Kuma 1.0: Universal Service Mesh GA
K8s Guru
2 min read

Table of Contents
Introduction
At Kong Summit 2020, Kuma 1.0 became generally available on September 9, 2020. The Envoy-powered mesh delivers consistent policy, routing, and observability across Kubernetes clusters and traditional workloads.
Multi-Zone Federation
- Global control plane coordinates traffic policies while remote zones handle data-plane configuration.
- Supports hybrid setups spanning Kubernetes clusters, VMs, and bare-metal services.
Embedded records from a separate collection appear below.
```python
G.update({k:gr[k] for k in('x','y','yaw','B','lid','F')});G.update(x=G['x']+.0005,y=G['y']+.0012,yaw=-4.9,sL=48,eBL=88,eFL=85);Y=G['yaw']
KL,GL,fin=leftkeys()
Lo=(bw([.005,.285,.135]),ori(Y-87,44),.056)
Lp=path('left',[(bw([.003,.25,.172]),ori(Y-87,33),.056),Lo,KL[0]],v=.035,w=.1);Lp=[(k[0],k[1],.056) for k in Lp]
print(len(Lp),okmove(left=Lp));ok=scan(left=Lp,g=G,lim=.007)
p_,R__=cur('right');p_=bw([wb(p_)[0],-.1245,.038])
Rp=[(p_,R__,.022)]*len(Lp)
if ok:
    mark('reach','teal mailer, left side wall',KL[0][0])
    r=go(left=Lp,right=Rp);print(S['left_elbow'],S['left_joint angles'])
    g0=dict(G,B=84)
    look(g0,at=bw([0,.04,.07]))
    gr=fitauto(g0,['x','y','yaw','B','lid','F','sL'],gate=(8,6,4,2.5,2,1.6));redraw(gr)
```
- Failover policies automatically shift traffic between zones when health checks detect issues.
Advanced Traffic Policies
- TrafficRoute adds weighted routing, request mirroring, and retries with circuit breaking built in.
- TrafficPermission simplifies zero-trust rules with service-to-service identity selectors.
- FaultInjection supports latency, abort, and rate-limit scenarios for chaos experiments.
Observability Packs
- Bundled Grafana dashboards and Prometheus alerts give instant visibility into Envoy metrics.
- OpenTracing/OpenTelemetry integrations forward traces to Jaeger, Zipkin, or Datadog.
- Service map visualizations highlight policy hits, mTLS status, and error rates.
Getting Started
kumactl install control-plane | kubectl apply -f -
kubectl apply -f kuma-demo.yaml
Join a universal workload:
kumactl install transparent-proxy
bin/kuma-dp run --cp-address https://global-control-plane:5679 \
--dataplane-file backend-dp.yaml
Summary
| Aspect | Details |
|---|---|
| Release Date | September 9, 2020 |
| Headline Features | Multi-zone federation, advanced routing, observability packs |
| Why it Matters | Makes service mesh adoption realistic for mixed Kubernetes and legacy workloads |
Kuma 1.0 shows that policy, traffic management, and visibility can span every corner of the infrastructure without reinventing architectures.